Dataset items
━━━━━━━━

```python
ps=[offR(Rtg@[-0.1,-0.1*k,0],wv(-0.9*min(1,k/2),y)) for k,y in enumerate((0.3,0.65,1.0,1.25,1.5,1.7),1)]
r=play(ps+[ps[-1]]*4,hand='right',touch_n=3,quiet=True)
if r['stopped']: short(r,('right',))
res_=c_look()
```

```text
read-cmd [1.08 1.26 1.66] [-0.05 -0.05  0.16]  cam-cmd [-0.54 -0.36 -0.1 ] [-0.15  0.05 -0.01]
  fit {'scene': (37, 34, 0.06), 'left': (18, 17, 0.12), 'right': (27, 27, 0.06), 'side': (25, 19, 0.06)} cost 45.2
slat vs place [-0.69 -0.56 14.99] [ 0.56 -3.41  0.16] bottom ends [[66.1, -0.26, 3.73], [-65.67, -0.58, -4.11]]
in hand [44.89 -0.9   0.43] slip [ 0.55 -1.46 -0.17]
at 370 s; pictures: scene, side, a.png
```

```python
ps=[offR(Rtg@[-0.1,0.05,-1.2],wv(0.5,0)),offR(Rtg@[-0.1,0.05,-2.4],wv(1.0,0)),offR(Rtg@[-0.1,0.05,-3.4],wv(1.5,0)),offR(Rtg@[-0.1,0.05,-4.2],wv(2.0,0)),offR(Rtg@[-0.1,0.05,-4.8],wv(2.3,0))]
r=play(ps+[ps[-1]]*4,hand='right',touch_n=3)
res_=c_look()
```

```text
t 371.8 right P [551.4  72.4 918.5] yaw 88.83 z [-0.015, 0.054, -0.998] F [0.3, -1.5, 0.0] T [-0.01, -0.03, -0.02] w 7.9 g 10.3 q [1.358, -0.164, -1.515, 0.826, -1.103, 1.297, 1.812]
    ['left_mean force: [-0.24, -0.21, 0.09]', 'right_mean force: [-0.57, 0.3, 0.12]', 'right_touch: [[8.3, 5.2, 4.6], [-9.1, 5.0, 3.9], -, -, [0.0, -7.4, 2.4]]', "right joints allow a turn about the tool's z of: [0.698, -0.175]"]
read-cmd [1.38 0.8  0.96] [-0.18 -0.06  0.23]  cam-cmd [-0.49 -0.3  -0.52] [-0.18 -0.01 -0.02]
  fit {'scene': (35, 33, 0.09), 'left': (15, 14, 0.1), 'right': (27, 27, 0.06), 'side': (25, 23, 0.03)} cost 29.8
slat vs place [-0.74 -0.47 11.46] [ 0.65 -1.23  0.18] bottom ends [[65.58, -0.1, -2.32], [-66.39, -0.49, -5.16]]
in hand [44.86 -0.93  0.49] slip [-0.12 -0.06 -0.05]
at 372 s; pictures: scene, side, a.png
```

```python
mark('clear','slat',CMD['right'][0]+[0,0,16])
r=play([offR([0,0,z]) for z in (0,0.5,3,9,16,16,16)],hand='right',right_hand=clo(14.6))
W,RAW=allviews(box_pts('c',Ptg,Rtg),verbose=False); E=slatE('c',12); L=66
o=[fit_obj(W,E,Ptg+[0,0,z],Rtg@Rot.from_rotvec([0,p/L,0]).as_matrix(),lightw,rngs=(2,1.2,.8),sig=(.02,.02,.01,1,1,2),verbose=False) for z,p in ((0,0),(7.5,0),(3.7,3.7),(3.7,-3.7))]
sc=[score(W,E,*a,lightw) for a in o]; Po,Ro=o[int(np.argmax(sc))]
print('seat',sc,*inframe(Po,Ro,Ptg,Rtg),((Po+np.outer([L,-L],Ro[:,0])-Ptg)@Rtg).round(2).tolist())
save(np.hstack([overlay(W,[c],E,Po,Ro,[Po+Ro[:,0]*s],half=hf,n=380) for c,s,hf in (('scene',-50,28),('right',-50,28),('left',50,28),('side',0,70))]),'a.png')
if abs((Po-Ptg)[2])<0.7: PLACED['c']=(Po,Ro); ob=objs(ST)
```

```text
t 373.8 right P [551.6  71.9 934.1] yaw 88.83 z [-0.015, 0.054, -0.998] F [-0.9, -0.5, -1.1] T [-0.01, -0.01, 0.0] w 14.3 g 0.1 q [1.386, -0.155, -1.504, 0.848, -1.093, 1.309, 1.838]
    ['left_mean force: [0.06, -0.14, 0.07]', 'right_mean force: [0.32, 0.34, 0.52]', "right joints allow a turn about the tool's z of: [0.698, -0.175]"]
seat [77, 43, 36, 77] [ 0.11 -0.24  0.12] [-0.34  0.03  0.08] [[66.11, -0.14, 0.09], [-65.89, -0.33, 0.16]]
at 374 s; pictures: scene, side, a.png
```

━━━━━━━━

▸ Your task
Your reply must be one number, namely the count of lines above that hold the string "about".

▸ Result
2